Бык белоснежный лежал на мягком ковре гиацинтов
и возле черного дуба разжевывал блеклую поросль
или другую преследовал в стаде огромном. “Закройте,
нимфы диктейские, напрочь закройте лесные проходы,
что если мне на пути попадется, явится взору
след заплутавших копыт; он увлекся зеленью травной
и потерялся; быть может, разыскивал стадо впустую,
хоть бы телица какая-нибудь довела до гартинского хлева…
Пел, как плоды Гесперид задержали бегущую деву,
после — сестер Фаэтона охватывал панцирем мшистым
горькой коры, а потом из земли поднимался ольшаник.
Пел он о Галле, скитавшемся возле Пермесских потоков,
об уведенном одной из сестер в Аонийские горы:
каждый, кто был с Аполлоном, почтительно встал перед Галлом,
и говорил ему Лин, пастух и певец вдохновенный,
кудри цветами украсив, горьким покрыв сельдереем:
“Этой цевницей — прими ее в руки — тебя одарили
музы; ее предыдущий хозяин, старец аскрейский,
крепкие ясени вниз уводил по горному склону.

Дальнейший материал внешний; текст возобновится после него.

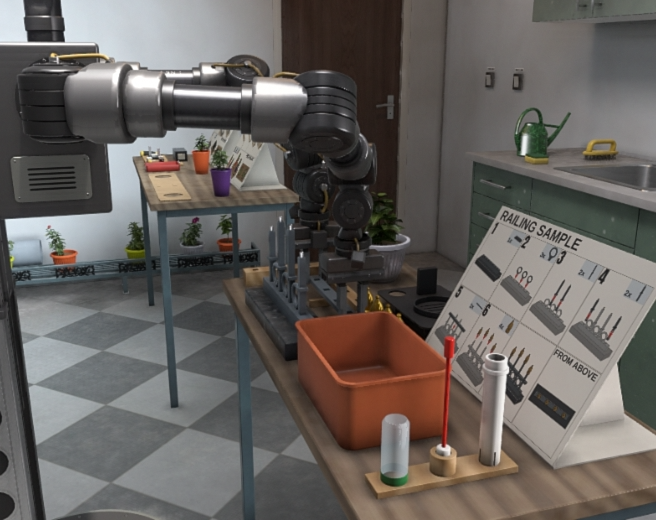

Пусть порасскажет напев о началах Гринейского леса
так, чтоб не мог Аполлон другою похвастаться рощей.
Что я о дочери Ниса скажу, о Сцилле, чьи бедра
белые — ходит молва — опоясаны лаем чудовищ.
Ах, как терзала она корабль Одиссея в пучине,
сворой морскою рвала моряков оробевших на части…
В песне поведал Силен, как тело Терея менялось,
чем накормила его Филомела, чем одарила,
в дебри какие она улетала, как поднималась
в скорбном полете над домом и, крылья расправив, кружила.
Все, что блаженный услышал Эврот от поющего Феба,
лаврам своим наказавшего накрепко выучить песни,
пел он, и песен отзвучье до звезд возносили долины.
Пел он, пока против воли Олимпа не выступил Вечер
и не заставил овец перечесть и вернуться в овчарню.